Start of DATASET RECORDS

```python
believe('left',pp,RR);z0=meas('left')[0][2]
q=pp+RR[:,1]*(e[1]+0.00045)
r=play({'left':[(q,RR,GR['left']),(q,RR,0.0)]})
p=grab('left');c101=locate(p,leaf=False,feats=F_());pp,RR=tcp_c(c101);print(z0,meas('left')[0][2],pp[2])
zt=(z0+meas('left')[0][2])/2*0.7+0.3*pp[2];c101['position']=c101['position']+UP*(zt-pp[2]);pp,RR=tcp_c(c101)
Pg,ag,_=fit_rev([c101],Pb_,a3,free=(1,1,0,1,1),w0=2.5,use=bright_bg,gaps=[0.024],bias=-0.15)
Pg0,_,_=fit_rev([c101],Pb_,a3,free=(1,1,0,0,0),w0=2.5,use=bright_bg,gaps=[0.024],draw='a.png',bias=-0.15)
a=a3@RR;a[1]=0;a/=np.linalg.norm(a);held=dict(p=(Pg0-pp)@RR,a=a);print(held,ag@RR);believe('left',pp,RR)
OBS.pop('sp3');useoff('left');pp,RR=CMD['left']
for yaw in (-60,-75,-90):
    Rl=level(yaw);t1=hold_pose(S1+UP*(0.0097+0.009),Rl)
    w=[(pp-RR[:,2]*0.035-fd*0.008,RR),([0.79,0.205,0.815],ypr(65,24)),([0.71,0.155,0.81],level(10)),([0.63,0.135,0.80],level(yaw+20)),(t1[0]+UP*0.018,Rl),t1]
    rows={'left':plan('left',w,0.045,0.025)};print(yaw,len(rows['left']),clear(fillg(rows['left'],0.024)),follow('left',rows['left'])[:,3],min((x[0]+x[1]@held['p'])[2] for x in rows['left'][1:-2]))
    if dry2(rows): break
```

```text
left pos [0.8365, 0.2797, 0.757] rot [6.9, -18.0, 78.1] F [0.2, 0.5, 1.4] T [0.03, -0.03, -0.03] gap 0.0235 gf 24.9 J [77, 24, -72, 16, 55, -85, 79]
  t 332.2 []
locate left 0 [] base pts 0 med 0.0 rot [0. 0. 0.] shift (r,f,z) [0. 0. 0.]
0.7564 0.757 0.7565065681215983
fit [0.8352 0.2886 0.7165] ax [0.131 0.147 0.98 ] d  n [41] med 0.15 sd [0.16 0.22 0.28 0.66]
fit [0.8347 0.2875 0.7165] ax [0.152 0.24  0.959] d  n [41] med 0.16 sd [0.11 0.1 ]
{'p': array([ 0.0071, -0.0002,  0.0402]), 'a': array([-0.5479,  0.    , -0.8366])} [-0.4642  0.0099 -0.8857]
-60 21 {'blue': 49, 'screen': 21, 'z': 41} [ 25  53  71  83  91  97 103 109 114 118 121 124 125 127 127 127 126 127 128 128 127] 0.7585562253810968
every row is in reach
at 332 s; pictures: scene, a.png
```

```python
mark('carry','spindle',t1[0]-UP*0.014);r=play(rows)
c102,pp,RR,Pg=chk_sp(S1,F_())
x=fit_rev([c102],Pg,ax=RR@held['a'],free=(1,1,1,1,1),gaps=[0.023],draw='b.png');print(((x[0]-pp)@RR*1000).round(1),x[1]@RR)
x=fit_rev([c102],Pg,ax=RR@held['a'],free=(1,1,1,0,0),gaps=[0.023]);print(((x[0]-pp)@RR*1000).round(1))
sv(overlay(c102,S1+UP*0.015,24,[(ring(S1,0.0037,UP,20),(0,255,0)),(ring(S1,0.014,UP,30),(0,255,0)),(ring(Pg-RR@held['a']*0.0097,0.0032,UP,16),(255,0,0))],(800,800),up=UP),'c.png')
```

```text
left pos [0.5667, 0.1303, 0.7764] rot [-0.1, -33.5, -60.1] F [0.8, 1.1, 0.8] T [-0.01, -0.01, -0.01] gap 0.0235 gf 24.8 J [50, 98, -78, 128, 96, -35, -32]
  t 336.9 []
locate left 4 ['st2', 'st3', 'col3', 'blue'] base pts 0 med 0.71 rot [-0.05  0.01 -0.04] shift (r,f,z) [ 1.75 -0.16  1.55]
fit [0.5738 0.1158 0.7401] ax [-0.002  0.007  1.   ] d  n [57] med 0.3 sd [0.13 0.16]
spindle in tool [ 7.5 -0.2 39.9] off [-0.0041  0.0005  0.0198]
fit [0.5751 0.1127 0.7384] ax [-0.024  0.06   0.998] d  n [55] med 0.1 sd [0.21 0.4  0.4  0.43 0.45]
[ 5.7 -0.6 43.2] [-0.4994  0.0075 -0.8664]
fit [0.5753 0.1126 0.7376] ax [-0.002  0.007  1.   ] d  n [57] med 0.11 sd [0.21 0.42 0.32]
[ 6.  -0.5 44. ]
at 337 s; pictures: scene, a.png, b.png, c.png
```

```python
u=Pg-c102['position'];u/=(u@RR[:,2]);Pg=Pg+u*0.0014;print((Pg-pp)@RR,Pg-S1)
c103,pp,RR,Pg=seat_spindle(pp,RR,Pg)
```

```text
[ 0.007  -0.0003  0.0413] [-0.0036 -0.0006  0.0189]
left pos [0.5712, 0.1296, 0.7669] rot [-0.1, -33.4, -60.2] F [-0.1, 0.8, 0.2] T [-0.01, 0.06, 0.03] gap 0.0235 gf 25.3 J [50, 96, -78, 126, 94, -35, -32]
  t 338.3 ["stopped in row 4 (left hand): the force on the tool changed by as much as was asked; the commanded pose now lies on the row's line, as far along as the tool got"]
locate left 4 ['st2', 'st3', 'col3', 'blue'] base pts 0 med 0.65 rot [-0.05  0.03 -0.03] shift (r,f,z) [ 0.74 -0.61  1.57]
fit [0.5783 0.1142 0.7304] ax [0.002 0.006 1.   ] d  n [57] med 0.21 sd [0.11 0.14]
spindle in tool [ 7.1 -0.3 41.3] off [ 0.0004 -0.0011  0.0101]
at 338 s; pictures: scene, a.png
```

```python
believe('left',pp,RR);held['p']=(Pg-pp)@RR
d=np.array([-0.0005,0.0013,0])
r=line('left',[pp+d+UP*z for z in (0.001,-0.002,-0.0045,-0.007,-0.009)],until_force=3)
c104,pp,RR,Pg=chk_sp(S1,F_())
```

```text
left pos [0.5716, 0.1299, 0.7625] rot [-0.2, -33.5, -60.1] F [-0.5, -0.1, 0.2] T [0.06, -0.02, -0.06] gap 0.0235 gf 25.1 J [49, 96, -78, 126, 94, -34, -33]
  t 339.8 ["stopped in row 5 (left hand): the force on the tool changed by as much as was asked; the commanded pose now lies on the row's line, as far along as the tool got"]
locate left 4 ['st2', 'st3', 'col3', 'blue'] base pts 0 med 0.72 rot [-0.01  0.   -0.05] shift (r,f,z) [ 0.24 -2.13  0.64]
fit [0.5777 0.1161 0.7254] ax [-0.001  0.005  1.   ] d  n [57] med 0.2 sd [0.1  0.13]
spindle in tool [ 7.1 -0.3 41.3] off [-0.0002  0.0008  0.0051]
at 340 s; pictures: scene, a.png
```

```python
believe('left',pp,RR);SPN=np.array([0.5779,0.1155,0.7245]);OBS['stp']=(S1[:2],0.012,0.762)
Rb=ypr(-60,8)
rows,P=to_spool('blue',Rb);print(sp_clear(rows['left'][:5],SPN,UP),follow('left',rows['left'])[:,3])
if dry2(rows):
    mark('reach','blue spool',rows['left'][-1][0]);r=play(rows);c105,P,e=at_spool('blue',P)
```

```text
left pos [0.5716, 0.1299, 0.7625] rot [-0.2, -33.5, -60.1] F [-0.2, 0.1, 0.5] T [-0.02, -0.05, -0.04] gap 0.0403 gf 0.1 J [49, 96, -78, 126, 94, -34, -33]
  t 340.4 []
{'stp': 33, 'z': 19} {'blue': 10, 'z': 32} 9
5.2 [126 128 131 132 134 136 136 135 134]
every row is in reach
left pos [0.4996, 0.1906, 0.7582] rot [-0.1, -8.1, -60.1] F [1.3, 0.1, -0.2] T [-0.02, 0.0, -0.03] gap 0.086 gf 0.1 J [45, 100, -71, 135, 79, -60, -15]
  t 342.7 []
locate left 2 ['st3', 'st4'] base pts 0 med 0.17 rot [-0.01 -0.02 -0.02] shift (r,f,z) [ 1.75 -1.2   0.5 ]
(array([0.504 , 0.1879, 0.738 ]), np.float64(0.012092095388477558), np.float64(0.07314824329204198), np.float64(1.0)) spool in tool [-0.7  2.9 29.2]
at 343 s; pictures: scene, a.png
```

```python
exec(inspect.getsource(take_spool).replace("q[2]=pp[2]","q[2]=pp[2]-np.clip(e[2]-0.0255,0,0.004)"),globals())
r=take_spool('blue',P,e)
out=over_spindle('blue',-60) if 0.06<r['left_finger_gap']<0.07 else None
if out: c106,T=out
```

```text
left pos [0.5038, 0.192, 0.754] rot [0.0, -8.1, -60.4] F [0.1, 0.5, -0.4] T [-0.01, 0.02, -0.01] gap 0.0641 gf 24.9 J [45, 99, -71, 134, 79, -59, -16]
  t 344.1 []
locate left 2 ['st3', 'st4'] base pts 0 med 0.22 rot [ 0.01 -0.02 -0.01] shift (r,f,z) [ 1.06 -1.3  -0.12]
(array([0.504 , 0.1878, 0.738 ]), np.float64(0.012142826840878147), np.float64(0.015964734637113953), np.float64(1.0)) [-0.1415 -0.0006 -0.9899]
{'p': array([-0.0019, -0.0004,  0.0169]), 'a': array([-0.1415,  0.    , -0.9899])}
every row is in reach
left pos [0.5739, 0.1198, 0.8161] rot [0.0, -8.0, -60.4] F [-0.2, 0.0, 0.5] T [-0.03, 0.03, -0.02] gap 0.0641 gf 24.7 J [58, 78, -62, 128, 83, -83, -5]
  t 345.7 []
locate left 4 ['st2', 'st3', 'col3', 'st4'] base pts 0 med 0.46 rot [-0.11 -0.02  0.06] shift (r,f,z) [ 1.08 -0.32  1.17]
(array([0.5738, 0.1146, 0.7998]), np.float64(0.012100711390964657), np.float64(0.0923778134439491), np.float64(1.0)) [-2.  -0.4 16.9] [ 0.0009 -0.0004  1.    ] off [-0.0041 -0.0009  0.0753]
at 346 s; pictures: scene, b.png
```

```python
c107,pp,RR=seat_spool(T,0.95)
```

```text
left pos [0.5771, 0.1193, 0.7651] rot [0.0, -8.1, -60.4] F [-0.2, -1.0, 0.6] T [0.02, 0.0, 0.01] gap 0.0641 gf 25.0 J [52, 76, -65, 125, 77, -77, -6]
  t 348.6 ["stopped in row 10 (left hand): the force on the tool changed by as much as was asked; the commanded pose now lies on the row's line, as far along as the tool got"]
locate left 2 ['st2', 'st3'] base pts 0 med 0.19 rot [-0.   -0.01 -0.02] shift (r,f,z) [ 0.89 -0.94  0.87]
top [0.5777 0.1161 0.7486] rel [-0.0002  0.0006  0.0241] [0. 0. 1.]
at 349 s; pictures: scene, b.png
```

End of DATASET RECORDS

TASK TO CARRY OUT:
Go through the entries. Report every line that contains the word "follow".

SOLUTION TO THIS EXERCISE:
    rows={'left':plan('left',w,0.045,0.025)};print(yaw,len(rows['left']),clear(fillg(rows['left'],0.024)),follow('left',rows['left'])[:,3],min((x[0]+x[1]@held['p'])[2] for x in rows['left'][1:-2]))
rows,P=to_spool('blue',Rb);print(sp_clear(rows['left'][:5],SPN,UP),follow('left',rows['left'])[:,3])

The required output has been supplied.